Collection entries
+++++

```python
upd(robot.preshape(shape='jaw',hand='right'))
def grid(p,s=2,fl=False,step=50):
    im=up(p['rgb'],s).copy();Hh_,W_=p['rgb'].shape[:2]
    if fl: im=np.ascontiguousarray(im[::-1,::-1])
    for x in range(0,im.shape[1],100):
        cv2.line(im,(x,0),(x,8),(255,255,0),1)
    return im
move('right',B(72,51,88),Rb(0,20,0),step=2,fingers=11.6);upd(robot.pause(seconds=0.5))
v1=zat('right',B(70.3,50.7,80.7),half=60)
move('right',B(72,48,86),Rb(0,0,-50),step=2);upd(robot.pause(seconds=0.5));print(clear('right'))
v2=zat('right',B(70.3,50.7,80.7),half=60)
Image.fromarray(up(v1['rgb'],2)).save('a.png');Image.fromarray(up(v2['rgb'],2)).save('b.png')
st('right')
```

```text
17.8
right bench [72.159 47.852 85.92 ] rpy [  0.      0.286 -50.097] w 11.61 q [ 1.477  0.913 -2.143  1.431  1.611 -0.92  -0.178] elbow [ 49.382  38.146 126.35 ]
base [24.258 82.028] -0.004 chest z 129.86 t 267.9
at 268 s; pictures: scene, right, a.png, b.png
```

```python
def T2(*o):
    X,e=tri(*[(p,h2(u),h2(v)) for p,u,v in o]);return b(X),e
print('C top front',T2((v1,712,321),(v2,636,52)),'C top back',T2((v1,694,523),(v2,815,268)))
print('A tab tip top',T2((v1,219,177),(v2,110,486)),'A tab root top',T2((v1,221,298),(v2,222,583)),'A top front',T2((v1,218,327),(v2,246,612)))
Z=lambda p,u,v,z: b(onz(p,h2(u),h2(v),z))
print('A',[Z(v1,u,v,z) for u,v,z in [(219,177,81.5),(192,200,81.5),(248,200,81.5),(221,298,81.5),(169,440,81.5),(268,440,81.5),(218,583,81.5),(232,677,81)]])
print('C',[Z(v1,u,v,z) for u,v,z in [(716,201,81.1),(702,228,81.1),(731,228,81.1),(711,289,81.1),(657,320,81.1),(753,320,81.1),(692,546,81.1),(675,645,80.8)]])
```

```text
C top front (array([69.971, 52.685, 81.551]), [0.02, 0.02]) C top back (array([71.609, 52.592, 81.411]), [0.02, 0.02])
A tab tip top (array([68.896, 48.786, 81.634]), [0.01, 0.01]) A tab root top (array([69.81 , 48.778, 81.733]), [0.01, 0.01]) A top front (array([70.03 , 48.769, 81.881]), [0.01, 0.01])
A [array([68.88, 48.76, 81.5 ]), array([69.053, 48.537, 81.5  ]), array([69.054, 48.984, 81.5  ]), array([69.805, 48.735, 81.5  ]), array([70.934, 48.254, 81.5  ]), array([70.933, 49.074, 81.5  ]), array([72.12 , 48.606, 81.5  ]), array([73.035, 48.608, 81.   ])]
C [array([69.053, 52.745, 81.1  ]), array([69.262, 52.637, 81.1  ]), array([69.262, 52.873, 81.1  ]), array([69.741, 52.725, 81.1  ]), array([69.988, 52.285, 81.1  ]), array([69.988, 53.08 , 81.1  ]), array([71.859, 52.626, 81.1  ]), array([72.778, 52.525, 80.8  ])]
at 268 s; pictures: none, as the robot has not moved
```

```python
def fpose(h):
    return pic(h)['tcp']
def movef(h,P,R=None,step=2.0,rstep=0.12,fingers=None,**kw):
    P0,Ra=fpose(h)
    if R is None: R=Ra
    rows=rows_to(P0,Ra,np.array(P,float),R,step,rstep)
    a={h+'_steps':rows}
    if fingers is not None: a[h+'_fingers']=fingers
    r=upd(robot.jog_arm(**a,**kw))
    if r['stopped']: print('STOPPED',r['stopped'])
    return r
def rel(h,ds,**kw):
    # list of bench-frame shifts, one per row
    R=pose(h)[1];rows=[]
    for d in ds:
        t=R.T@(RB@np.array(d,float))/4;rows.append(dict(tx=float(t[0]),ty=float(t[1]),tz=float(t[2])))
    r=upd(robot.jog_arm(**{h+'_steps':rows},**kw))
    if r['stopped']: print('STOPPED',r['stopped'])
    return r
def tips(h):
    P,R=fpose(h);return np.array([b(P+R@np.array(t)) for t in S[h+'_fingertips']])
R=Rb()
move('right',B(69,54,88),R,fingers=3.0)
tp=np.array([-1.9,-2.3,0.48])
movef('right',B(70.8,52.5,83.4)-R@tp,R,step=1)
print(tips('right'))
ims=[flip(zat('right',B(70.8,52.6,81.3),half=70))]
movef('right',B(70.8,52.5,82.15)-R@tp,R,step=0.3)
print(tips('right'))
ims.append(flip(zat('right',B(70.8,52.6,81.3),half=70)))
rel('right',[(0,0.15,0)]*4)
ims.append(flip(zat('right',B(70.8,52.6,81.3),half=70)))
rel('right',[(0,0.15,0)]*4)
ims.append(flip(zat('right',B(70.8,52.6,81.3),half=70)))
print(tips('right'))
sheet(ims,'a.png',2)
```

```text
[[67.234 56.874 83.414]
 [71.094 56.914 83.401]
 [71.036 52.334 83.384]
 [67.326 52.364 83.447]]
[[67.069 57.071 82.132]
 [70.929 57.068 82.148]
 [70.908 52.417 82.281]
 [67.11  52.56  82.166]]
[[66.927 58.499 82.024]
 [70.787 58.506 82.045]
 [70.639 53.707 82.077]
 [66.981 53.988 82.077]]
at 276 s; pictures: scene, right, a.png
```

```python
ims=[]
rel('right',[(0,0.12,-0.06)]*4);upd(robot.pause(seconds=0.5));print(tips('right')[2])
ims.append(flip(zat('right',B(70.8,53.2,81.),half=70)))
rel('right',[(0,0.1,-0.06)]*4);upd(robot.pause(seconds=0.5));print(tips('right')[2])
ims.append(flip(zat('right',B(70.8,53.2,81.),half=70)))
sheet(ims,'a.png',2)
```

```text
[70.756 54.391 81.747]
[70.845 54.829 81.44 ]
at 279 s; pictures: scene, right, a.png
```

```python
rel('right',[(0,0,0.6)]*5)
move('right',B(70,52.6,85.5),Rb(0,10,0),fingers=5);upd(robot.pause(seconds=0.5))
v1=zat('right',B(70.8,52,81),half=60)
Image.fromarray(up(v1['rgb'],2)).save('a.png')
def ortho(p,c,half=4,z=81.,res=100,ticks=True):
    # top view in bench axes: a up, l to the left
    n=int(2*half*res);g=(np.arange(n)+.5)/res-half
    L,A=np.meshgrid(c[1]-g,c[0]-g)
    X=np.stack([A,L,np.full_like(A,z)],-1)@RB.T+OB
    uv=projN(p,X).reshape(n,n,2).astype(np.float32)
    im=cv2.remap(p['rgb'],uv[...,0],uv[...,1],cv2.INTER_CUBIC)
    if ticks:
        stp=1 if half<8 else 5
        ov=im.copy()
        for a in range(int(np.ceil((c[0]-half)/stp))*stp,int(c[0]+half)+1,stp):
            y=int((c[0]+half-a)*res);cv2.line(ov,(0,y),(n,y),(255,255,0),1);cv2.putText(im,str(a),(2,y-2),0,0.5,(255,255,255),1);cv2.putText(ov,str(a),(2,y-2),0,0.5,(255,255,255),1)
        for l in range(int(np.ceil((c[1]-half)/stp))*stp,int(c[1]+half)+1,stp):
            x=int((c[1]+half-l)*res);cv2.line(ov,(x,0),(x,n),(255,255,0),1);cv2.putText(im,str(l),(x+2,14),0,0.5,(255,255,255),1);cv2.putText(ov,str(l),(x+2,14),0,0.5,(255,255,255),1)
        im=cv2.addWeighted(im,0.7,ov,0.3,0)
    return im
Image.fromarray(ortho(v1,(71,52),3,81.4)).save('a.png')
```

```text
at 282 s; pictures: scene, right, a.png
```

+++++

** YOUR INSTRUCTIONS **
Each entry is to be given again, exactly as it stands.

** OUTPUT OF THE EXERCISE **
```python
upd(robot.preshape(shape='jaw',hand='right'))
def grid(p,s=2,fl=False,step=50):
    im=up(p['rgb'],s).copy();Hh_,W_=p['rgb'].shape[:2]
    if fl: im=np.ascontiguousarray(im[::-1,::-1])
    for x in range(0,im.shape[1],100):
        cv2.line(im,(x,0),(x,8),(255,255,0),1)
    return im
move('right',B(72,51,88),Rb(0,20,0),step=2,fingers=11.6);upd(robot.pause(seconds=0.5))
v1=zat('right',B(70.3,50.7,80.7),half=60)
move('right',B(72,48,86),Rb(0,0,-50),step=2);upd(robot.pause(seconds=0.5));print(clear('right'))
v2=zat('right',B(70.3,50.7,80.7),half=60)
Image.fromarray(up(v1['rgb'],2)).save('a.png');Image.fromarray(up(v2['rgb'],2)).save('b.png')
st('right')
```

```text
17.8
right bench [72.159 47.852 85.92 ] rpy [  0.      0.286 -50.097] w 11.61 q [ 1.477  0.913 -2.143  1.431  1.611 -0.92  -0.178] elbow [ 49.382  38.146 126.35 ]
base [24.258 82.028] -0.004 chest z 129.86 t 267.9
at 268 s; pictures: scene, right, a.png, b.png
```

```python
def T2(*o):
    X,e=tri(*[(p,h2(u),h2(v)) for p,u,v in o]);return b(X),e
print('C top front',T2((v1,712,321),(v2,636,52)),'C top back',T2((v1,694,523),(v2,815,268)))
print('A tab tip top',T2((v1,219,177),(v2,110,486)),'A tab root top',T2((v1,221,298),(v2,222,583)),'A top front',T2((v1,218,327),(v2,246,612)))
Z=lambda p,u,v,z: b(onz(p,h2(u),h2(v),z))
print('A',[Z(v1,u,v,z) for u,v,z in [(219,177,81.5),(192,200,81.5),(248,200,81.5),(221,298,81.5),(169,440,81.5),(268,440,81.5),(218,583,81.5),(232,677,81)]])
print('C',[Z(v1,u,v,z) for u,v,z in [(716,201,81.1),(702,228,81.1),(731,228,81.1),(711,289,81.1),(657,320,81.1),(753,320,81.1),(692,546,81.1),(675,645,80.8)]])
```

```text
C top front (array([69.971, 52.685, 81.551]), [0.02, 0.02]) C top back (array([71.609, 52.592, 81.411]), [0.02, 0.02])
A tab tip top (array([68.896, 48.786, 81.634]), [0.01, 0.01]) A tab root top (array([69.81 , 48.778, 81.733]), [0.01, 0.01]) A top front (array([70.03 , 48.769, 81.881]), [0.01, 0.01])
A [array([68.88, 48.76, 81.5 ]), array([69.053, 48.537, 81.5  ]), array([69.054, 48.984, 81.5  ]), array([69.805, 48.735, 81.5  ]), array([70.934, 48.254, 81.5  ]), array([70.933, 49.074, 81.5  ]), array([72.12 , 48.606, 81.5  ]), array([73.035, 48.608, 81.   ])]
C [array([69.053, 52.745, 81.1  ]), array([69.262, 52.637, 81.1  ]), array([69.262, 52.873, 81.1  ]), array([69.741, 52.725, 81.1  ]), array([69.988, 52.285, 81.1  ]), array([69.988, 53.08 , 81.1  ]), array([71.859, 52.626, 81.1  ]), array([72.778, 52.525, 80.8  ])]
at 268 s; pictures: none, as the robot has not moved
```

```python
def fpose(h):
    return pic(h)['tcp']
def movef(h,P,R=None,step=2.0,rstep=0.12,fingers=None,**kw):
    P0,Ra=fpose(h)
    if R is None: R=Ra
    rows=rows_to(P0,Ra,np.array(P,float),R,step,rstep)
    a={h+'_steps':rows}
    if fingers is not None: a[h+'_fingers']=fingers
    r=upd(robot.jog_arm(**a,**kw))
    if r['stopped']: print('STOPPED',r['stopped'])
    return r
def rel(h,ds,**kw):
    # list of bench-frame shifts, one per row
    R=pose(h)[1];rows=[]
    for d in ds:
        t=R.T@(RB@np.array(d,float))/4;rows.append(dict(tx=float(t[0]),ty=float(t[1]),tz=float(t[2])))
    r=upd(robot.jog_arm(**{h+'_steps':rows},**kw))
    if r['stopped']: print('STOPPED',r['stopped'])
    return r
def tips(h):
    P,R=fpose(h);return np.array([b(P+R@np.array(t)) for t in S[h+'_fingertips']])
R=Rb()
move('right',B(69,54,88),R,fingers=3.0)
tp=np.array([-1.9,-2.3,0.48])
movef('right',B(70.8,52.5,83.4)-R@tp,R,step=1)
print(tips('right'))
ims=[flip(zat('right',B(70.8,52.6,81.3),half=70))]
movef('right',B(70.8,52.5,82.15)-R@tp,R,step=0.3)
print(tips('right'))
ims.append(flip(zat('right',B(70.8,52.6,81.3),half=70)))
rel('right',[(0,0.15,0)]*4)
ims.append(flip(zat('right',B(70.8,52.6,81.3),half=70)))
rel('right',[(0,0.15,0)]*4)
ims.append(flip(zat('right',B(70.8,52.6,81.3),half=70)))
print(tips('right'))
sheet(ims,'a.png',2)
```

```text
[[67.234 56.874 83.414]
 [71.094 56.914 83.401]
 [71.036 52.334 83.384]
 [67.326 52.364 83.447]]
[[67.069 57.071 82.132]
 [70.929 57.068 82.148]
 [70.908 52.417 82.281]
 [67.11  52.56  82.166]]
[[66.927 58.499 82.024]
 [70.787 58.506 82.045]
 [70.639 53.707 82.077]
 [66.981 53.988 82.077]]
at 276 s; pictures: scene, right, a.png
```

```python
ims=[]
rel('right',[(0,0.12,-0.06)]*4);upd(robot.pause(seconds=0.5));print(tips('right')[2])
ims.append(flip(zat('right',B(70.8,53.2,81.),half=70)))
rel('right',[(0,0.1,-0.06)]*4);upd(robot.pause(seconds=0.5));print(tips('right')[2])
ims.append(flip(zat('right',B(70.8,53.2,81.),half=70)))
sheet(ims,'a.png',2)
```

```text
[70.756 54.391 81.747]
[70.845 54.829 81.44 ]
at 279 s; pictures: scene, right, a.png
```

```python
rel('right',[(0,0,0.6)]*5)
move('right',B(70,52.6,85.5),Rb(0,10,0),fingers=5);upd(robot.pause(seconds=0.5))
v1=zat('right',B(70.8,52,81),half=60)
Image.fromarray(up(v1['rgb'],2)).save('a.png')
def ortho(p,c,half=4,z=81.,res=100,ticks=True):
    # top view in bench axes: a up, l to the left
    n=int(2*half*res);g=(np.arange(n)+.5)/res-half
    L,A=np.meshgrid(c[1]-g,c[0]-g)
    X=np.stack([A,L,np.full_like(A,z)],-1)@RB.T+OB
    uv=projN(p,X).reshape(n,n,2).astype(np.float32)
    im=cv2.remap(p['rgb'],uv[...,0],uv[...,1],cv2.INTER_CUBIC)
    if ticks:
        stp=1 if half<8 else 5
        ov=im.copy()
        for a in range(int(np.ceil((c[0]-half)/stp))*stp,int(c[0]+half)+1,stp):
            y=int((c[0]+half-a)*res);cv2.line(ov,(0,y),(n,y),(255,255,0),1);cv2.putText(im,str(a),(2,y-2),0,0.5,(255,255,255),1);cv2.putText(ov,str(a),(2,y-2),0,0.5,(255,255,255),1)
        for l in range(int(np.ceil((c[1]-half)/stp))*stp,int(c[1]+half)+1,stp):
            x=int((c[1]+half-l)*res);cv2.line(ov,(x,0),(x,n),(255,255,0),1);cv2.putText(im,str(l),(x+2,14),0,0.5,(255,255,255),1);cv2.putText(ov,str(l),(x+2,14),0,0.5,(255,255,255),1)
        im=cv2.addWeighted(im,0.7,ov,0.3,0)
    return im
Image.fromarray(ortho(v1,(71,52),3,81.4)).save('a.png')
```

```text
at 282 s; pictures: scene, right, a.png
```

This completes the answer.